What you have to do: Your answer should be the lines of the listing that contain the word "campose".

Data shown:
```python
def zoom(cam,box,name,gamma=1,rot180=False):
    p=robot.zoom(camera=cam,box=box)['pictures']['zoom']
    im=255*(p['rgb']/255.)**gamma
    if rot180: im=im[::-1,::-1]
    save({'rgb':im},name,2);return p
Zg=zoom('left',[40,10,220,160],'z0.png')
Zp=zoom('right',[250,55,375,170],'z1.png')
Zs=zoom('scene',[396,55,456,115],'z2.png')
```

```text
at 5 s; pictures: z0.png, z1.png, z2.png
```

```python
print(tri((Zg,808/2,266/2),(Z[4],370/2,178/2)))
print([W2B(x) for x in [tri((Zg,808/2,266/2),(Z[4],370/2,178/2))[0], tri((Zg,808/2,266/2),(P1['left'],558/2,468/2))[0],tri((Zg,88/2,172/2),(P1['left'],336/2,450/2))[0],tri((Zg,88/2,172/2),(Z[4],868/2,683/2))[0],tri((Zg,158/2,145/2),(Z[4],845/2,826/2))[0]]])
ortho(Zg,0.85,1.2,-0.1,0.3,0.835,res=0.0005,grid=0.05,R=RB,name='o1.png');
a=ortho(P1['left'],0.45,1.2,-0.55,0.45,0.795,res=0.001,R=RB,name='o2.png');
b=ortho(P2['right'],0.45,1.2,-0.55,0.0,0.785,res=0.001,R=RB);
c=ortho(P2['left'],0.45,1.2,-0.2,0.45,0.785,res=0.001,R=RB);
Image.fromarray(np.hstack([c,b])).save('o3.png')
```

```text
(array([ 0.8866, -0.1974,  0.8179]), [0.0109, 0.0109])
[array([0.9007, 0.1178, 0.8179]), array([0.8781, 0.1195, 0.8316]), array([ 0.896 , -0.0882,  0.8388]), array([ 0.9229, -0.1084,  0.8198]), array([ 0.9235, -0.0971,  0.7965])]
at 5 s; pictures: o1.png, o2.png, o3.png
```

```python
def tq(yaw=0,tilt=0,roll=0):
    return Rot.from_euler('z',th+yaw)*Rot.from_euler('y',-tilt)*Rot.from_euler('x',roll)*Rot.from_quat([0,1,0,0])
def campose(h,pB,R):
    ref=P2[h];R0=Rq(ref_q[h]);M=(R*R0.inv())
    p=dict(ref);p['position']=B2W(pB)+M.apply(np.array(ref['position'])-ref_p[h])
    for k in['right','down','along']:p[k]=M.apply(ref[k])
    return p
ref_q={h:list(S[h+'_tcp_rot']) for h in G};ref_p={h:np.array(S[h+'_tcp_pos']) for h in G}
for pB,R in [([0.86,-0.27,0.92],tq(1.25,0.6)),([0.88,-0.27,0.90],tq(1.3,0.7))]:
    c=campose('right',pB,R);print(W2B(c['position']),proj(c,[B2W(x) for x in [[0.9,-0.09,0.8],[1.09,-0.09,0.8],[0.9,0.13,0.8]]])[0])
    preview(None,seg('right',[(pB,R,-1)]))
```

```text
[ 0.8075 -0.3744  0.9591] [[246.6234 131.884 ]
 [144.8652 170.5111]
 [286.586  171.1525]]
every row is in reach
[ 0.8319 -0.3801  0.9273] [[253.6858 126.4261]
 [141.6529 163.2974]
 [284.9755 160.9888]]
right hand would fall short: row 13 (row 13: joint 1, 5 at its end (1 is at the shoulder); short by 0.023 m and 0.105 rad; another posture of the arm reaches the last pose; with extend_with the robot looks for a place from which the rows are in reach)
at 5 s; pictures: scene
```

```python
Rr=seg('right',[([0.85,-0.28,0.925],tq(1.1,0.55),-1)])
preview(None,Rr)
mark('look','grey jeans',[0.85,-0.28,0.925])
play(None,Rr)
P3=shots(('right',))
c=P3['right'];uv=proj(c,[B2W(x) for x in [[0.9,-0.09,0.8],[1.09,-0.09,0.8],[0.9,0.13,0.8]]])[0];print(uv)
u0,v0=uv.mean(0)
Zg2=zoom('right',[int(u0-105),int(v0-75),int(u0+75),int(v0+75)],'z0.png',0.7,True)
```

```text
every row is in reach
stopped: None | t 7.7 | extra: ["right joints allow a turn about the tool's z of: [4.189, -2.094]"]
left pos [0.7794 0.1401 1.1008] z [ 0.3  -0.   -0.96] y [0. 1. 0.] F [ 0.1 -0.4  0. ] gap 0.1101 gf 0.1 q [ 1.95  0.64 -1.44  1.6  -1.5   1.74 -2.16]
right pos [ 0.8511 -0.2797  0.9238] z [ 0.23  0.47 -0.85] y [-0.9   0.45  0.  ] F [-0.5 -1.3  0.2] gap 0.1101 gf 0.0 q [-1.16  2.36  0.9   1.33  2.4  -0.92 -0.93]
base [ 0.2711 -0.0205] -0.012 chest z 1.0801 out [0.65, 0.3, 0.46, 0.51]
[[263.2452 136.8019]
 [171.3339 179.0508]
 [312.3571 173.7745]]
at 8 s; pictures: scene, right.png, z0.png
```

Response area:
def campose(h,pB,R):
    c=campose('right',pB,R);print(W2B(c['position']),proj(c,[B2W(x) for x in [[0.9,-0.09,0.8],[1.09,-0.09,0.8],[0.9,0.13,0.8]]])[0])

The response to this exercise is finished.